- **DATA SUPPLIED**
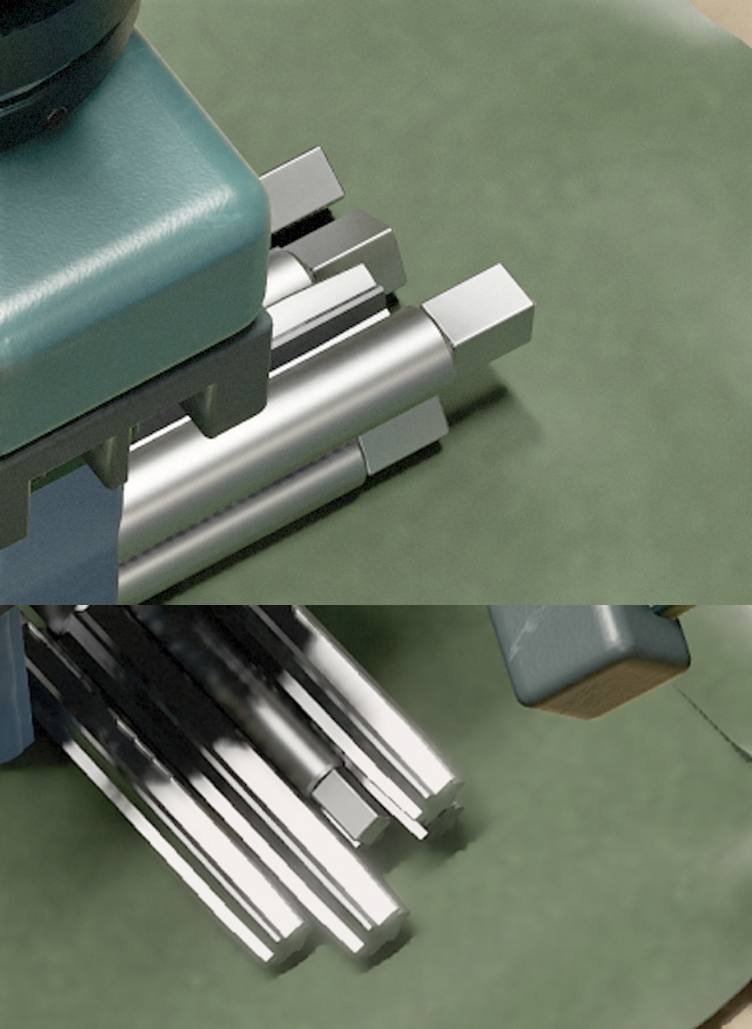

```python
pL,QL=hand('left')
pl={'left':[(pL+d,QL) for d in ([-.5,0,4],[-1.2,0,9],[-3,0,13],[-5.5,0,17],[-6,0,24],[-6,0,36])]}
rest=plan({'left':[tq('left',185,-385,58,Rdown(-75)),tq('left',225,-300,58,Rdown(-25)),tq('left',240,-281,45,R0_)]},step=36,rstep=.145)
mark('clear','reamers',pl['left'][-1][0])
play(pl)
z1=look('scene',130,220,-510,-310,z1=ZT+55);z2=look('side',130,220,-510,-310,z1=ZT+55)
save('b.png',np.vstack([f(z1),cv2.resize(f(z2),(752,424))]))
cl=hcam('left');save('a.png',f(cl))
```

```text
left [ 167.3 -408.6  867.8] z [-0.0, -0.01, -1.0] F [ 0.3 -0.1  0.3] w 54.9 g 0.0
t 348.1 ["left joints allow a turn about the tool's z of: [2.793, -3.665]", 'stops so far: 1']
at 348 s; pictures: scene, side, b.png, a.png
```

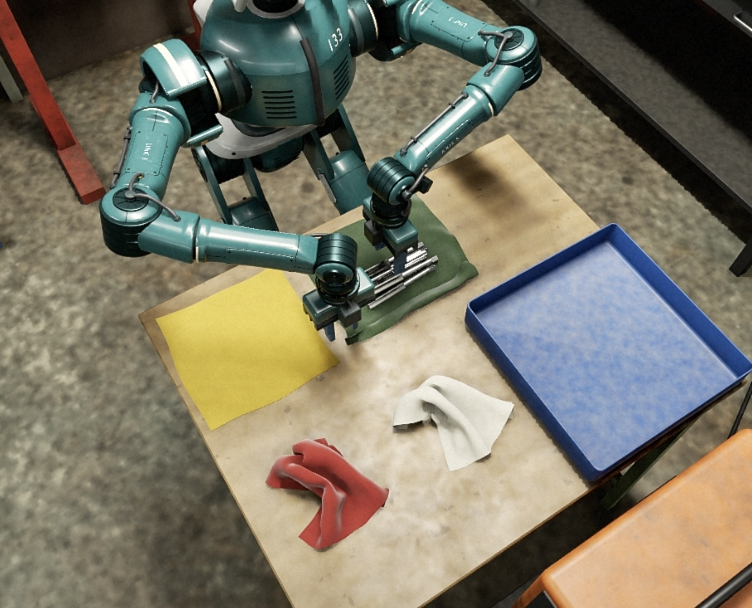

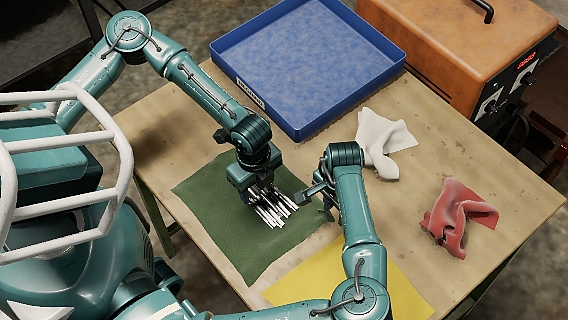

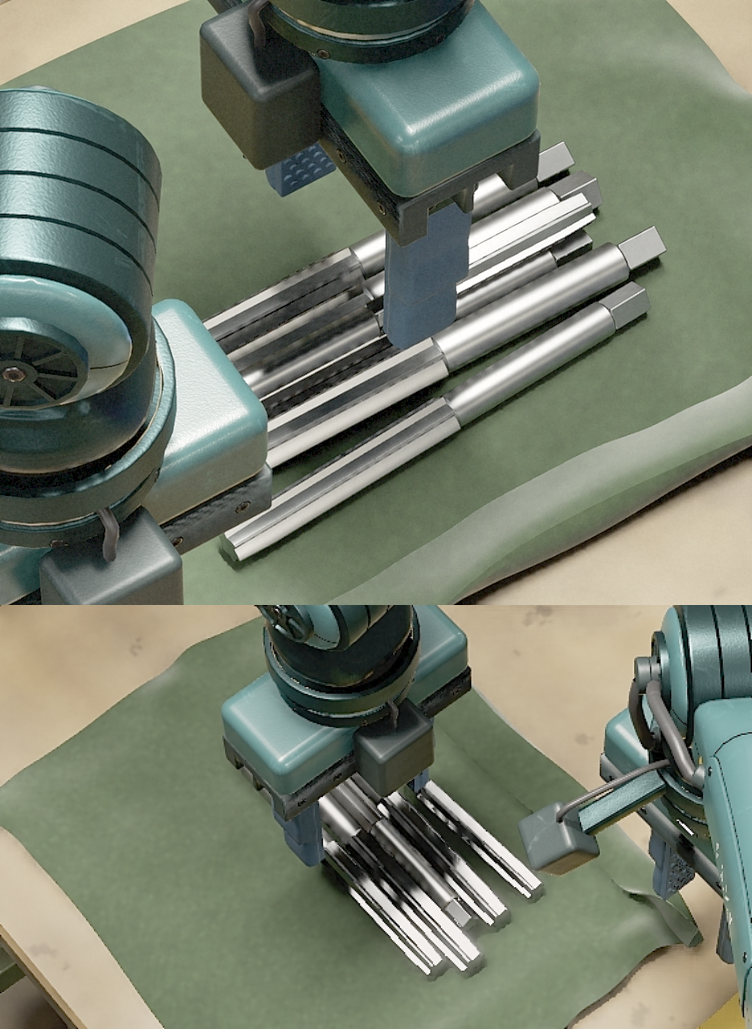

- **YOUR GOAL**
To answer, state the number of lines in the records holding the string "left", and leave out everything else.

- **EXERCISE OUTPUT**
7